O aspecto mais difícil nas missões é colocar Deus como o centro da vida da igreja. Se as pessoas não se estupefazem ante a grandeza de Deus, como podem ser enviadas com a mensagem vibrante: “Grande é o Senhor e mui digno de ser louvado, temível mais que todos os deuses!” (Sl 96:4)? As missões não são o começo e o fim: porém Deus é. Essas não são meras palavras. Essa verdade é a energia vital da inspiração e da perseverança do missionário. Willian Carey, o pai das missões modernas, que velejou da Inglaterra à Índia, em 1793, expressou sua experiência:

Quando deixei a Inglaterra, minha esperança de converter a Índia era muito forte; porém, diante de tantos obstáculos, ela minguaria, se não fosse pelo sustento recebido de Deus. Bem, Deus está comigo e sua Palavra é verdadeira. Embora as superstições dos pagãos fossem mil vezes mais fortes e o exemplo dos europeus, mil vezes pior, mesmo diante do abandono e da perseuição, minha fé, posta na segurança da Palavra, ainda superaria todos os obstáculos e suportaria cada provação. A causa de Deus triunfará.

Carey e milhares como ele têm sido movidos pela visão de um Deus grande e triunfante. Essa visão deve vir em primeiro lugar, devendo o missionário experimentá-la na adoração antes de difundi-la nas missões. Isso se resume em avançar em direção a um grande alvo, a adoração inflamada a Deus e a Seu Filho por todos os povos da terra. As missões não são esse objetivo, são o meio e, por essa razão, são a segunda maior atividade do mundo.

(…)

Uma das coisas que Deus usa para fazer essa verdade se apoderar de uma pessoa e uma igreja é a surpreendente constatação de que isso também é verdadeiro para Ele. As missões não são a meta suprema de Deus, a adoração, sim. Quando isso penetra no coração de uma pessoa, tudo muda. O mundo está freqüentemente mudando seu curso e tudo parece diferente – inclusive o empreendimento missionário.

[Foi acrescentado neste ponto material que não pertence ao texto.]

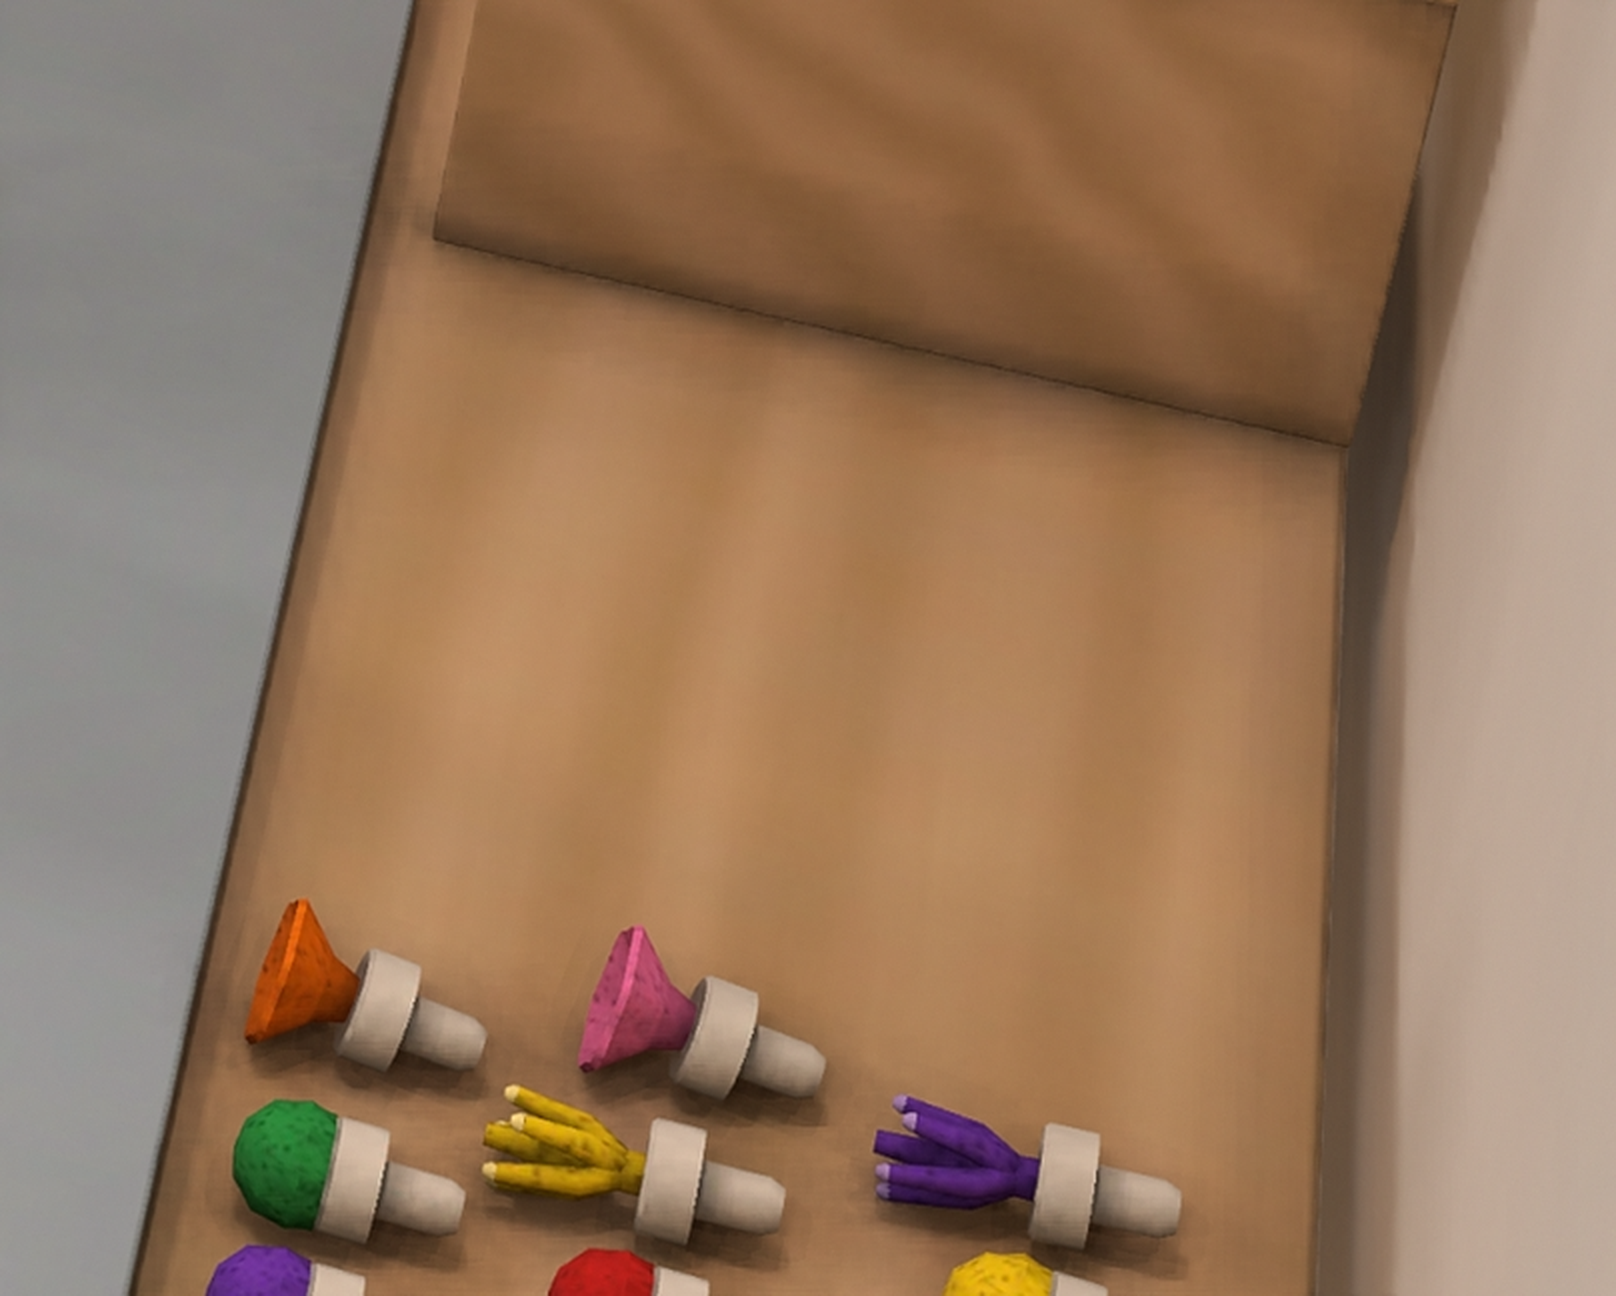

O princípio fundamental para a nossa paixão de ver Deus glorificado é Sua própria paixão de ser glorificado. Deus é único e supremo em Suas próprias afeições. Não há quaisquer rivais para a supremacia da glória de Deus em Seu próprio coração. Deus não é um idólatra. Ele não desobedece ao primeiro e grande mandamento. Com todo o Seu coração, alma, força e mente, Ele deleita-se na glória de Suas múltiplas perfeições. O coração mais apaixonado para Deus em todo o universo é o Seu próprio coração.

Essa verdade, mais do que qualquer outra que conheço, ratifica a convicção de que a adoração é o combustível e a meta das missões. A razão mais importante para que a nossa paixão por Deus supra as missões é que a paixão de Deus por Ele mesmo provê suprimento para as missões. As missões são o transbordamento de nosso regozijo em Deus porque são o transbordamento do regozijo de Deus em ser Ele próprio. A razão mais importante para a adoração ser o alvo das missões é porque ela é a meta de Deus. Certificamo-nos desse objetivo pelo registro da Bíblia da busca incansável de Deus pelo louvor entre as nações. “Louvai ao Senhor, vós todos os gentios, louvai-o todos os povos” (Sl 117:1). Se essa é a meta de Deus, deve ser também a nossa.

Retirado do livro "Alegrem-se os povos - A supremacia de Deus em Missões", de John Piper, Editora Cultura Cristã.